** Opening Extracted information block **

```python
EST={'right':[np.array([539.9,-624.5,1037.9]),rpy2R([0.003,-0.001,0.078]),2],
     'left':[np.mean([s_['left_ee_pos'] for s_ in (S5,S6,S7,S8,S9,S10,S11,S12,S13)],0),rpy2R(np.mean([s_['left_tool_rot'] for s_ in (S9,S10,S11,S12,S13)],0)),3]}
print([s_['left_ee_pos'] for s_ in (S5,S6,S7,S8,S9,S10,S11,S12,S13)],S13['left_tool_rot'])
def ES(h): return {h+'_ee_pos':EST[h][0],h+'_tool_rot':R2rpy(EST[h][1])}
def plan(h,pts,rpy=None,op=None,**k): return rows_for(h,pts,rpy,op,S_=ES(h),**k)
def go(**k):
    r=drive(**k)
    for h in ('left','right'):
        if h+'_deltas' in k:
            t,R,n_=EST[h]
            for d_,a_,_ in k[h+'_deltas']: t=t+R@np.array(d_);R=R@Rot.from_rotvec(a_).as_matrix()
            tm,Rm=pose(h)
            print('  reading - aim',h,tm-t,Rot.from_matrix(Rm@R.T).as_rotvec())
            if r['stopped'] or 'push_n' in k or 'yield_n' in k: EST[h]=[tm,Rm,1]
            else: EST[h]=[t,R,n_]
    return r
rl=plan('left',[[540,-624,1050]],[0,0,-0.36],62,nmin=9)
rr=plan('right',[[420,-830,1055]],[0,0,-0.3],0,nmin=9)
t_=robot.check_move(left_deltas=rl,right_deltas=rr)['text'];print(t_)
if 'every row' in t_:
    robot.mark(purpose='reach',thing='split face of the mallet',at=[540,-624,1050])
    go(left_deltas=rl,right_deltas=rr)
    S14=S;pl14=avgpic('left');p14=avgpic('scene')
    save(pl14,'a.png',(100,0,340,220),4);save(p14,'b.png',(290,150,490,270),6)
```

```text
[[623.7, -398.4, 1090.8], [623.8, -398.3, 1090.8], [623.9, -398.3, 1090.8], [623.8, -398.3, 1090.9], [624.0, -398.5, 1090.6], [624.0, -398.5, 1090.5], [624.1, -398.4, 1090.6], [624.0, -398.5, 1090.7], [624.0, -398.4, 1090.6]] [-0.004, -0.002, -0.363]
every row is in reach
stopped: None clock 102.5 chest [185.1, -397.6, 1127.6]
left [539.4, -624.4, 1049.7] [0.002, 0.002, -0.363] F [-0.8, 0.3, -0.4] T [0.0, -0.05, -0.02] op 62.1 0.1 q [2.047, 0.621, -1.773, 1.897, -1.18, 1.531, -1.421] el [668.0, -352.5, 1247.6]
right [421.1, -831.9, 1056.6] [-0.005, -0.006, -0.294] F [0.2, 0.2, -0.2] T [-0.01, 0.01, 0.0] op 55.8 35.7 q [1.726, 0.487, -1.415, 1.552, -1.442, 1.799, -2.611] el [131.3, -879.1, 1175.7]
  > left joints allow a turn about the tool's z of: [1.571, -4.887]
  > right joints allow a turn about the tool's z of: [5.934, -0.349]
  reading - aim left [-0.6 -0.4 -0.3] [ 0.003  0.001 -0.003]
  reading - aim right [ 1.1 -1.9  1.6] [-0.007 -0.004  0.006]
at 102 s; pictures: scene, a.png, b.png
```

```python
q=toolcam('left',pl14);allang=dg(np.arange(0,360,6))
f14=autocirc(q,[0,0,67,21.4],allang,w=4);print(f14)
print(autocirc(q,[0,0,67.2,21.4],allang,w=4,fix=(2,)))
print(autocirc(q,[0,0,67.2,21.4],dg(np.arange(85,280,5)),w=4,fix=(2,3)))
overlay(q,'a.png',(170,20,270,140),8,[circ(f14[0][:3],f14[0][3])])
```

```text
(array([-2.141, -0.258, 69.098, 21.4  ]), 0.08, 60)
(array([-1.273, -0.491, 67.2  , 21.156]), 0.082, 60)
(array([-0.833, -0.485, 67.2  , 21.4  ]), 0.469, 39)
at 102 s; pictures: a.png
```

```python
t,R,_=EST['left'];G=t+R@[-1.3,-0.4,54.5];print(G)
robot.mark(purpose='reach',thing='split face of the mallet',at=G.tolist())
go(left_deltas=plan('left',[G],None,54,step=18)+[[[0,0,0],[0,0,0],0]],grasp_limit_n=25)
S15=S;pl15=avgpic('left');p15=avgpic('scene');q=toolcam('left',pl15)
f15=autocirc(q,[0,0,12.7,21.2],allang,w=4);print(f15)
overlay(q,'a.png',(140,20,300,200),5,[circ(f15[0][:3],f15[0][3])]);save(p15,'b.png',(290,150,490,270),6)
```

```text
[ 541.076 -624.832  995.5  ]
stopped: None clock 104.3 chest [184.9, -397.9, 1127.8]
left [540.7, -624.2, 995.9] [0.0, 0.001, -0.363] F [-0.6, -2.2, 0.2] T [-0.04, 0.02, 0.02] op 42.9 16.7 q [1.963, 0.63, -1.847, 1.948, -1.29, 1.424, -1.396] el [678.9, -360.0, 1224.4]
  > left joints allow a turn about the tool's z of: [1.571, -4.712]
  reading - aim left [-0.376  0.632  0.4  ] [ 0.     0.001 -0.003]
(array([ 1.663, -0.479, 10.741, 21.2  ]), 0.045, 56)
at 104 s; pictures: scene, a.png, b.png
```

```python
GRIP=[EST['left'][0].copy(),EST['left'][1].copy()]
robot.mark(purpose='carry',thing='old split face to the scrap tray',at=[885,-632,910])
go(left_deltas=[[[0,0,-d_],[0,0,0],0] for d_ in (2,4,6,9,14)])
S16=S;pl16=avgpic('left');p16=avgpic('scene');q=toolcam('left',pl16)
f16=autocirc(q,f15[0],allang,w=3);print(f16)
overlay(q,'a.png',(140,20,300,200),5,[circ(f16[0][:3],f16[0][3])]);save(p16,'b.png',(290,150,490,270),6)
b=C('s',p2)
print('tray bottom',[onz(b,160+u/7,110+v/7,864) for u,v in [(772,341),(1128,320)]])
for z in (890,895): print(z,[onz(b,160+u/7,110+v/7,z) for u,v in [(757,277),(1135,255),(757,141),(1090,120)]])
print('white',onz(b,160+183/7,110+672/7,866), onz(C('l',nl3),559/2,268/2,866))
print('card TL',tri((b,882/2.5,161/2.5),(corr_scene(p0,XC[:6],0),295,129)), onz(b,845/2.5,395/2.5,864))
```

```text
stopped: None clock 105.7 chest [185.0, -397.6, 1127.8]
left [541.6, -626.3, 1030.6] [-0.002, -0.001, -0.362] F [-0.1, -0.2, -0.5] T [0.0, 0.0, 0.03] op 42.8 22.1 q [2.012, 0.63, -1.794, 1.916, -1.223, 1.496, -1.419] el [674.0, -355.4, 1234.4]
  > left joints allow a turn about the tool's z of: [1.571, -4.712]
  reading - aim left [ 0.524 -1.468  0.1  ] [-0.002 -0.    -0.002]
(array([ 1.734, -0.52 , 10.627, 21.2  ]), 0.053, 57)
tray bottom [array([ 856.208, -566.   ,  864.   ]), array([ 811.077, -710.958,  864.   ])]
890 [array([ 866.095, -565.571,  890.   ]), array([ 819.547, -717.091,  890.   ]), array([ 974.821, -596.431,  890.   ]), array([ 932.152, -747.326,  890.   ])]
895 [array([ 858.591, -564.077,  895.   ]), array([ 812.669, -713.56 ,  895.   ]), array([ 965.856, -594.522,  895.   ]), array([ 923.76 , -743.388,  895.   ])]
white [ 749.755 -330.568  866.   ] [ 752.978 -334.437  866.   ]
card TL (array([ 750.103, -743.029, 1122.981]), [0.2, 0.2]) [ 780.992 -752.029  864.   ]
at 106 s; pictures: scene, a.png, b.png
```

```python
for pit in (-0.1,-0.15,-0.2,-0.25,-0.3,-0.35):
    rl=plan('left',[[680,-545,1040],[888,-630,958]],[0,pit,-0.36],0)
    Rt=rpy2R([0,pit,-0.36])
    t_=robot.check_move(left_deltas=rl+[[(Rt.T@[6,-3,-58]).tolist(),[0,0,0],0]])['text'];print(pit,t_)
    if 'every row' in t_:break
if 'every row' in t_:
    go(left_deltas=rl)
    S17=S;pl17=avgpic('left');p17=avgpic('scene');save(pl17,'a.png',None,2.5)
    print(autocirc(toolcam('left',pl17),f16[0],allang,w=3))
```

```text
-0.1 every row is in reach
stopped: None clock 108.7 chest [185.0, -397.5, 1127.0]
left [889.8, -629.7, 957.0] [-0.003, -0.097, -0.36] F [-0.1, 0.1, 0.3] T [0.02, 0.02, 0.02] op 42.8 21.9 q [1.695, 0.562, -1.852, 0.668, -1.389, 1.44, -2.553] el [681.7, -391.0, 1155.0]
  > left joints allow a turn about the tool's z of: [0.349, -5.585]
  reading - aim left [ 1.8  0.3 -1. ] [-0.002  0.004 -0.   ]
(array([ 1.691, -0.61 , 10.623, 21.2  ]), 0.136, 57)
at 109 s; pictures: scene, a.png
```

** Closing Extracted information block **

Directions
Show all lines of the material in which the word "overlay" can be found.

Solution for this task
overlay(q,'a.png',(170,20,270,140),8,[circ(f14[0][:3],f14[0][3])])
overlay(q,'a.png',(140,20,300,200),5,[circ(f15[0][:3],f15[0][3])]);save(p15,'b.png',(290,150,490,270),6)
overlay(q,'a.png',(140,20,300,200),5,[circ(f16[0][:3],f16[0][3])]);save(p16,'b.png',(290,150,490,270),6)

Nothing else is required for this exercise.